Цели проекта
- Точно считать количество товаров на фото/видео в реальном времени.
- Поддержать обучение под конкретные SKU (бутылки, пачки, коробки).
- Работать в сложных условиях: разные ракурсы, освещение, частичное перекрытие.
- Обеспечить лёгкую интеграцию с кассой/WMS через API.
Почему это важно
- Сокращает время обслуживания
- Минимизирует ошибки персонала
- Помогает в учёте и аналитике продаж
- Удобно интегрировать в существующую инфраструктуру магазина или склада
Реализация проекта
Схема потока: Камера/Фото → Предобработка (resize, нормализация) → YOLOv8 → ByteTrack → Логика подсчёта (анти‑дубликат, таймаут трека) → Визуализация/Overlay → API‑ответ → Логи/метрики.
- Анализ задачи
Мы выяснили, что список товаров у клиента ограничен определёнными категориями (бутылки, пачки, коробки и т.д.).

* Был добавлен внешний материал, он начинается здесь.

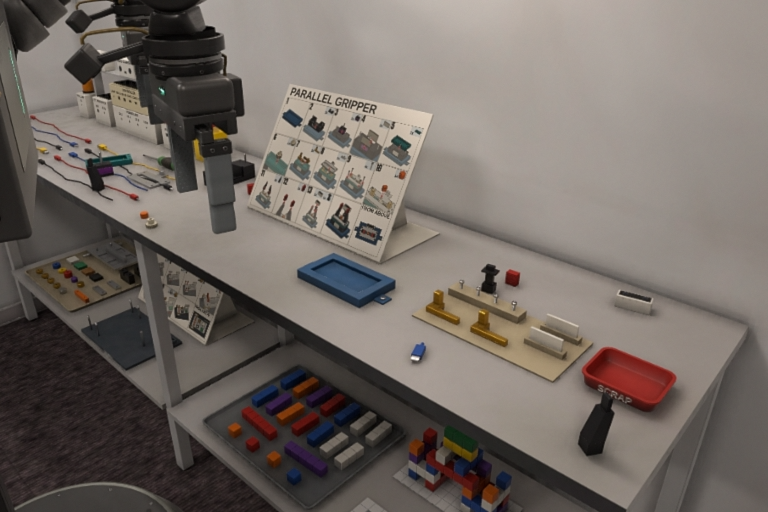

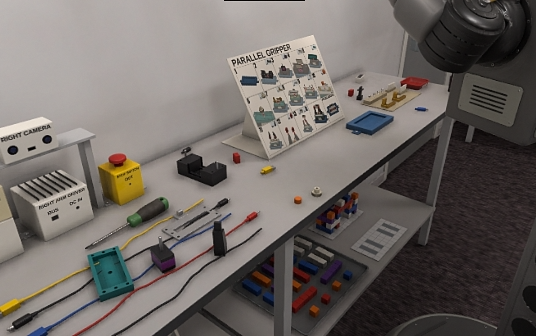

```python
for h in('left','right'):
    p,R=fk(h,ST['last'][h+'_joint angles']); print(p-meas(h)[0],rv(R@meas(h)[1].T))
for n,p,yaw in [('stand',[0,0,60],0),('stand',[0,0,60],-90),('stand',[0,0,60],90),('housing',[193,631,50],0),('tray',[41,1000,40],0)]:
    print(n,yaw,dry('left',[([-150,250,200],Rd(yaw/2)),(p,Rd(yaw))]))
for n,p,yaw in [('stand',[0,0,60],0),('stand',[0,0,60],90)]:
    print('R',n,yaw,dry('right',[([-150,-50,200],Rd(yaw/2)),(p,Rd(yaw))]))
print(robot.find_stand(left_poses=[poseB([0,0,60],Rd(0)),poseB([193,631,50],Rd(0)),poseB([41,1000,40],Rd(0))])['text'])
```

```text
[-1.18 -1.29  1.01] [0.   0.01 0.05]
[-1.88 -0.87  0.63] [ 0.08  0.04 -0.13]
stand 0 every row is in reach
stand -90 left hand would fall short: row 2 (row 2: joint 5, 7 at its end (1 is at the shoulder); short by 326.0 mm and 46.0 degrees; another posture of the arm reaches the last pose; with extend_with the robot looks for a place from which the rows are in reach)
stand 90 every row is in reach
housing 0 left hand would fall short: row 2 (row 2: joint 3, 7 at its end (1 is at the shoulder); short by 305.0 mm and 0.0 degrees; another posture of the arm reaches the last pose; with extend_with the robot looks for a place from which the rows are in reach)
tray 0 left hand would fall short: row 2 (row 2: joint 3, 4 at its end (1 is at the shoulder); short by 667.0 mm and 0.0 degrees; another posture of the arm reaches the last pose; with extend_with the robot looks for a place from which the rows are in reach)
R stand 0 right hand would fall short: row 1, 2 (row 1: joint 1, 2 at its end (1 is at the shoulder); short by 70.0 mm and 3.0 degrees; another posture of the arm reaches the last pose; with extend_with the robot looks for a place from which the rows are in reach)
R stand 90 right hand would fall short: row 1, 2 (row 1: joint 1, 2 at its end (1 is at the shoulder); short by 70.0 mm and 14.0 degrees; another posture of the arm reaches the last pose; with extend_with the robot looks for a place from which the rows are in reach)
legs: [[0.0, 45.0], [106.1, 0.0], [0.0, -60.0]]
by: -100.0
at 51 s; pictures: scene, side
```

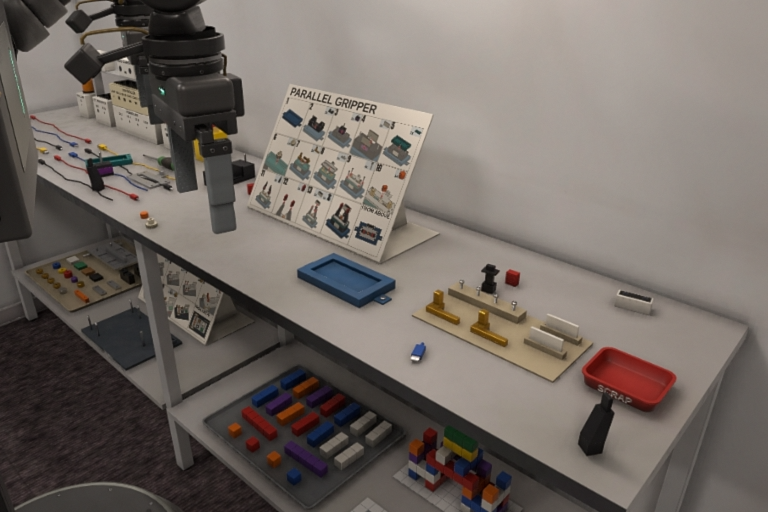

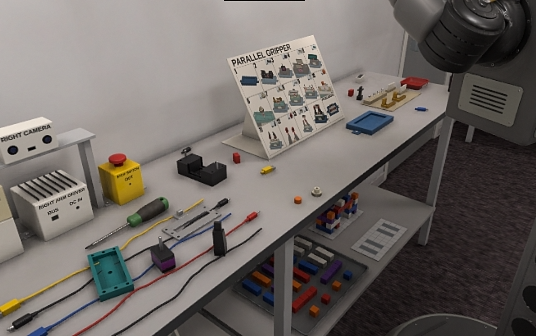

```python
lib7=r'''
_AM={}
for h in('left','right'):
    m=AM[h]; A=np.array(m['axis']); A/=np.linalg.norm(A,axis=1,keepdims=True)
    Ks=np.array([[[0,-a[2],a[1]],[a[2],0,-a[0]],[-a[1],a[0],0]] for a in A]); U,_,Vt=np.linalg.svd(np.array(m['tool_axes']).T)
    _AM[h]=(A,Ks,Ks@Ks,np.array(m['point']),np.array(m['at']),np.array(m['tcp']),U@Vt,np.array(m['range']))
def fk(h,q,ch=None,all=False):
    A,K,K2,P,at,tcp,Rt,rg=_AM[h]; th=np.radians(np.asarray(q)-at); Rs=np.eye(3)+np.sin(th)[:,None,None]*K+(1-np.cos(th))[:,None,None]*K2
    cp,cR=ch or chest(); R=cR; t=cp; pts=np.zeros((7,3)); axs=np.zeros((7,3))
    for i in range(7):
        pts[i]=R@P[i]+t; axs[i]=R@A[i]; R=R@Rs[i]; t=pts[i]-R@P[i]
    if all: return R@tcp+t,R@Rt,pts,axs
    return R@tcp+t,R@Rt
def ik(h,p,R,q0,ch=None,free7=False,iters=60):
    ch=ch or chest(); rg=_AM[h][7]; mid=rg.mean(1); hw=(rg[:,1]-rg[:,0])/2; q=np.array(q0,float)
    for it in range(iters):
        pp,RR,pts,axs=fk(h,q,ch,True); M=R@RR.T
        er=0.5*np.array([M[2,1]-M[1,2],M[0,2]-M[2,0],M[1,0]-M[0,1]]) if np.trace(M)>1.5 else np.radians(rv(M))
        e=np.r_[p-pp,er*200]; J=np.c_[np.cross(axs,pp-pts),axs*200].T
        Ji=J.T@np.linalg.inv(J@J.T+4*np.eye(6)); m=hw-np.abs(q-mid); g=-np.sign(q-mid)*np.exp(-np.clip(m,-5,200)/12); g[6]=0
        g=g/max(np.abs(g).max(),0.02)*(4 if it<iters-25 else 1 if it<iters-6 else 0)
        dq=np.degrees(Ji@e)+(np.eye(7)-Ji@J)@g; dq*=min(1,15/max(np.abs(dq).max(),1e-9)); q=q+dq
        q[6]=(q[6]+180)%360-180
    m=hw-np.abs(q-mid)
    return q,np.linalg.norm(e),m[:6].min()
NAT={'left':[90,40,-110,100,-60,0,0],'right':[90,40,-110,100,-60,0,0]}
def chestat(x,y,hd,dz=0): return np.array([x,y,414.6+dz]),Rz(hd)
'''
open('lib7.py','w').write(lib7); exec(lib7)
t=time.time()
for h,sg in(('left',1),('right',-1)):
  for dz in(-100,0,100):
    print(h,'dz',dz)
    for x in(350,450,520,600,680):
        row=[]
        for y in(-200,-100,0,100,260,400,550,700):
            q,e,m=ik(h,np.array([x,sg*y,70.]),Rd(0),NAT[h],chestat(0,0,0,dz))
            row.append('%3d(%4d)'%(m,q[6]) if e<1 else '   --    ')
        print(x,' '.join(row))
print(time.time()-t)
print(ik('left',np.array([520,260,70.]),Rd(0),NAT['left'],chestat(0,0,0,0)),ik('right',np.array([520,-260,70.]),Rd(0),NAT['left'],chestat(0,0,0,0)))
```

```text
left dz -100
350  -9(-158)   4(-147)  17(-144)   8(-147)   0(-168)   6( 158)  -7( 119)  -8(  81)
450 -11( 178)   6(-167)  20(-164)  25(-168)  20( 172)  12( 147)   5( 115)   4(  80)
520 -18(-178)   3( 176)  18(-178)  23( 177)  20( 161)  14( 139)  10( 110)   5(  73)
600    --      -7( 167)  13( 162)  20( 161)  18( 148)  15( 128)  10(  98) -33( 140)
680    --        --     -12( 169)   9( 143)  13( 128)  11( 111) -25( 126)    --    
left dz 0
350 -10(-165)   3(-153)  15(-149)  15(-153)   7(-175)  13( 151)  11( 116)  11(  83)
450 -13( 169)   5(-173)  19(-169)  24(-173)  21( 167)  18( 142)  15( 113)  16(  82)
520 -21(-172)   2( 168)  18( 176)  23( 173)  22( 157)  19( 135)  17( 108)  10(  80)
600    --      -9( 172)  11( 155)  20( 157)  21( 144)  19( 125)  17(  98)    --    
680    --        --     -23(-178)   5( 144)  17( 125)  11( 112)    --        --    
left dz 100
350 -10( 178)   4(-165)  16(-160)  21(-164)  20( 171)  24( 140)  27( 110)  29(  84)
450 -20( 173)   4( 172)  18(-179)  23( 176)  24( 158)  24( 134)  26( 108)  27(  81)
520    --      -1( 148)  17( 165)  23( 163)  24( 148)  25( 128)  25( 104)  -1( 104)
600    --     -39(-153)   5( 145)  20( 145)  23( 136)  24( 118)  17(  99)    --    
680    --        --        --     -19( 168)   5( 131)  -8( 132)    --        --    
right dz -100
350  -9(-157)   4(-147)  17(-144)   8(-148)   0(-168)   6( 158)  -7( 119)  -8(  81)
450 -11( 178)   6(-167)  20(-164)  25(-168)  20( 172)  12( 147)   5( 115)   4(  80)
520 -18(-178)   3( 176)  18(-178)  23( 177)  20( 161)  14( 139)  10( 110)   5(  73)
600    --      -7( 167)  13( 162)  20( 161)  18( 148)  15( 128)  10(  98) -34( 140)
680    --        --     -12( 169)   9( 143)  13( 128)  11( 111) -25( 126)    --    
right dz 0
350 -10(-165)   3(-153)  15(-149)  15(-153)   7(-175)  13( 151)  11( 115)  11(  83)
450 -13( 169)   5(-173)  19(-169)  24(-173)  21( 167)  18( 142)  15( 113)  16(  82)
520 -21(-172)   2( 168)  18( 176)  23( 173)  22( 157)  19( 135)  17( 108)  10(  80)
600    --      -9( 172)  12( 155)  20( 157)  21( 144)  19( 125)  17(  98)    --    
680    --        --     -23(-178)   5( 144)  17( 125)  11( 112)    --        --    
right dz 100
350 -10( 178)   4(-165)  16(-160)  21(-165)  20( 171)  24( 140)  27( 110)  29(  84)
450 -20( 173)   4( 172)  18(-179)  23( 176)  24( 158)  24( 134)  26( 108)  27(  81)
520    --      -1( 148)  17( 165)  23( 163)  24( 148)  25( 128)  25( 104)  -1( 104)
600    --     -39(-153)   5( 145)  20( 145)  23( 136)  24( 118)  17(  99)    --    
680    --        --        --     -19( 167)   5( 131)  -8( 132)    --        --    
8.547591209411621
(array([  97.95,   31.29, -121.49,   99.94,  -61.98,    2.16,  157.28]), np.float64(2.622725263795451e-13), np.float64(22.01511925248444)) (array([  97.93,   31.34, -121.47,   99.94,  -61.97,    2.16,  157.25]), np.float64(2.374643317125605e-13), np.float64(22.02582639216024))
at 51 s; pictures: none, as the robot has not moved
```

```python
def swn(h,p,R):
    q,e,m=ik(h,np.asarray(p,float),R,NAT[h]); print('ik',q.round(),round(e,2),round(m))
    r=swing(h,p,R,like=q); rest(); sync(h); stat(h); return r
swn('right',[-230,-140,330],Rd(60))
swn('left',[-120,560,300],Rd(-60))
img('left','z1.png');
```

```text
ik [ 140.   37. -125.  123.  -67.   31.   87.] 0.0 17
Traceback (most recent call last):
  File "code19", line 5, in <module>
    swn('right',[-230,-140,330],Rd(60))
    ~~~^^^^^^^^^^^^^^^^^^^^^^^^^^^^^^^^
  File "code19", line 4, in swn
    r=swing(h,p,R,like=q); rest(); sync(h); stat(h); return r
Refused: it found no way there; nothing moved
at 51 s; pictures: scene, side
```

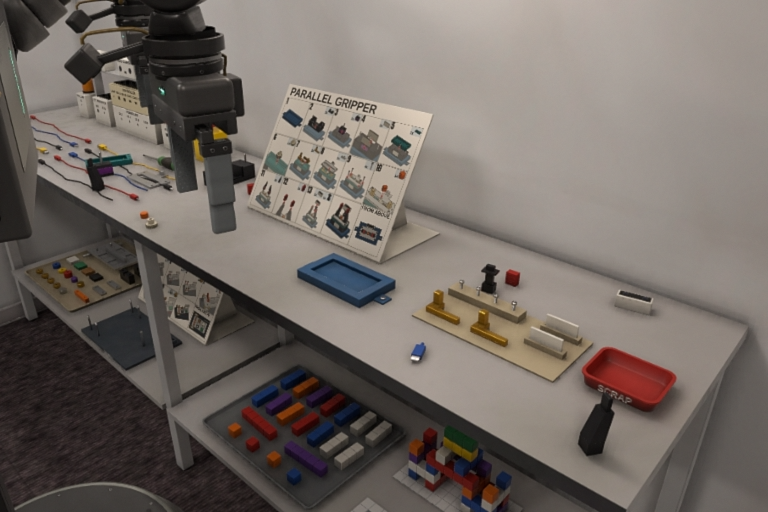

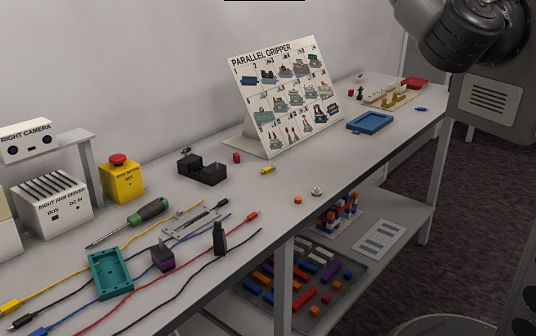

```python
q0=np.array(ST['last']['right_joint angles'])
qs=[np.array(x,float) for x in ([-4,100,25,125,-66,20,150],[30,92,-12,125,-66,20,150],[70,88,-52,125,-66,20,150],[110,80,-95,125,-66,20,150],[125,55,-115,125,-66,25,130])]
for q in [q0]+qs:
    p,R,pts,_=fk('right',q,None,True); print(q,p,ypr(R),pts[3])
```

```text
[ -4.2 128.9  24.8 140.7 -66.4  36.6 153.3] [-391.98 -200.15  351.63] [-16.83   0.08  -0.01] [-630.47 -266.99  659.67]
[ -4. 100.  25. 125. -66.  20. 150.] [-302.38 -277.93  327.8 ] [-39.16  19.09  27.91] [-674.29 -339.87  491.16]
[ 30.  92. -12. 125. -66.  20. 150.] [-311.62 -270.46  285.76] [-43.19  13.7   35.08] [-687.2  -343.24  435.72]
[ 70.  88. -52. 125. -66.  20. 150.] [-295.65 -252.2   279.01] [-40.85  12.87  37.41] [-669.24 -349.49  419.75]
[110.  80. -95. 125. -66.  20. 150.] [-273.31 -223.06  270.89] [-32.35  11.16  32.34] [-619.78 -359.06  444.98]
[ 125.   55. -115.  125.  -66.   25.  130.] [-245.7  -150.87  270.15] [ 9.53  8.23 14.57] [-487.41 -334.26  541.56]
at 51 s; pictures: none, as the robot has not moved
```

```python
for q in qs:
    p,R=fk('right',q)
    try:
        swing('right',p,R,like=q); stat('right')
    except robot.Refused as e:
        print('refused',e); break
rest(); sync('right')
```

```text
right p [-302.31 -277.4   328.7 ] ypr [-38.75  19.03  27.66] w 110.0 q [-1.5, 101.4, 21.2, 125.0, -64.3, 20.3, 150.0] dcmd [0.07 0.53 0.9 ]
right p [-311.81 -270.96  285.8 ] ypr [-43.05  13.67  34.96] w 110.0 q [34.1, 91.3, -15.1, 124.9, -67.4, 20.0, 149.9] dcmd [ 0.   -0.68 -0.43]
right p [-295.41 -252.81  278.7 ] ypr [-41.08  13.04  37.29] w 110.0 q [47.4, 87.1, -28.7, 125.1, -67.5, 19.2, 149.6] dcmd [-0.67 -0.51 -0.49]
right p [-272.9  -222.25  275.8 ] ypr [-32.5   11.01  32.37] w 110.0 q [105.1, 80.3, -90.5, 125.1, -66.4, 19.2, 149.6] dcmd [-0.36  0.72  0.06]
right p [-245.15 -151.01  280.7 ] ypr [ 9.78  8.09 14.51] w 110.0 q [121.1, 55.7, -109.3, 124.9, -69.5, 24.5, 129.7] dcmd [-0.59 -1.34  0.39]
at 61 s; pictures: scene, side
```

Это позволило сфокусироваться на распознавании конкретных классов объектов и увеличить точность.
- Выбор архитектуры
Мы использовали YOLOv8, как современную и быструю CNN-модель для детекции объектов. Альтернативы (Faster R-CNN, EfficientDet) рассматривались, но YOLOv8 показала лучшее сочетание скорости и качества для работы в реальном времени.
- Обработка изображений и видео
- Фото: детекция и подсчёт объектов на одном кадре.
- Видео: подключили трекинг с помощью ByteTrack для избежания двойного учёта одного и того же предмета при движении камеры или тележки.
- Обучение под конкретные товары
- Использовали Label Studio для разметки.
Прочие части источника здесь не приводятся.